Other histologic findings should be addressed. Geller and Su3 described the earliest histopathologic findings of A1ADP as splaying of neutrophils between collagen bundles in the reticular dermis. Degeneration of collagen within the dermis, progressive dermal necrosis, and subsequent involvement of fibrous septa and subcutaneous fat are additional features of A1ADP. Therefore, histologic examination is an important diagnostic tool.

The cornerstone of the diagnosis in our patient’s case was the finding of a low level of α1-antitrypsin (37.0 mg/dL) and P1 typing of ZZ. Given the availability of the assay and the prolonged diagnostic challenge marked by multiple unsuccessful trials of antibiotics, running the assay earlier in the workup may be beneficial in cases with a high index of suspicion.

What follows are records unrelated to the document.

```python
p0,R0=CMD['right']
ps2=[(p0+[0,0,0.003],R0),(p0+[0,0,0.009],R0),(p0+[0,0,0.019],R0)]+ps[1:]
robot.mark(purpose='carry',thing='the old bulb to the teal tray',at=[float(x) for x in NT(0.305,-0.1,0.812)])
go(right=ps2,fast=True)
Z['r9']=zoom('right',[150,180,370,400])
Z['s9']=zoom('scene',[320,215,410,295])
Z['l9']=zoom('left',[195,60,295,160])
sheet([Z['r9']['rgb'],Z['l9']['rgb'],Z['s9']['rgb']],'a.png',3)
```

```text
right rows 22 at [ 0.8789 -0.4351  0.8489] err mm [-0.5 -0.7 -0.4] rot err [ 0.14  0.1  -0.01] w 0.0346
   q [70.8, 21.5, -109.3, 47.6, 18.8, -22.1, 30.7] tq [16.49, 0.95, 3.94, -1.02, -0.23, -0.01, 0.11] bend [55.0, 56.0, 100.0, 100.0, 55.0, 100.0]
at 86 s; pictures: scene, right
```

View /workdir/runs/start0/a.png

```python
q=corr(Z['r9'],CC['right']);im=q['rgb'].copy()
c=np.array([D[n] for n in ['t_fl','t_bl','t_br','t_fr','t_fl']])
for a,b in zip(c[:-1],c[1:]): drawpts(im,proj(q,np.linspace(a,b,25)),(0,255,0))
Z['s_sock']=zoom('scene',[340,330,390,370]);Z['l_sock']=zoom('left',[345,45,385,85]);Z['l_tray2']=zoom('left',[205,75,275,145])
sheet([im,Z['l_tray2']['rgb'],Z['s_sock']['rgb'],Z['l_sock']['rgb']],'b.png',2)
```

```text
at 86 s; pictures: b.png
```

Treatment of A1ADP should include avoidance of trauma and surgical debridements—frequent precipitating factors of panniculitis.10 Dapsone, seemingly the treatment of choice, has been anecdotally effective in a number of cases of A1ADP.
For homozygous patients who have severe forms of the disease and who present with severe emphysema and liver failure, supplemental infusion of exogenous α1 protease inhibitor concentrate has been suggested as the most important therapeutic possibility.9

A1ADP is difficult to diagnose but should be considered when a patient with recurrent painful indurated plaques presents after sustaining a localized trauma.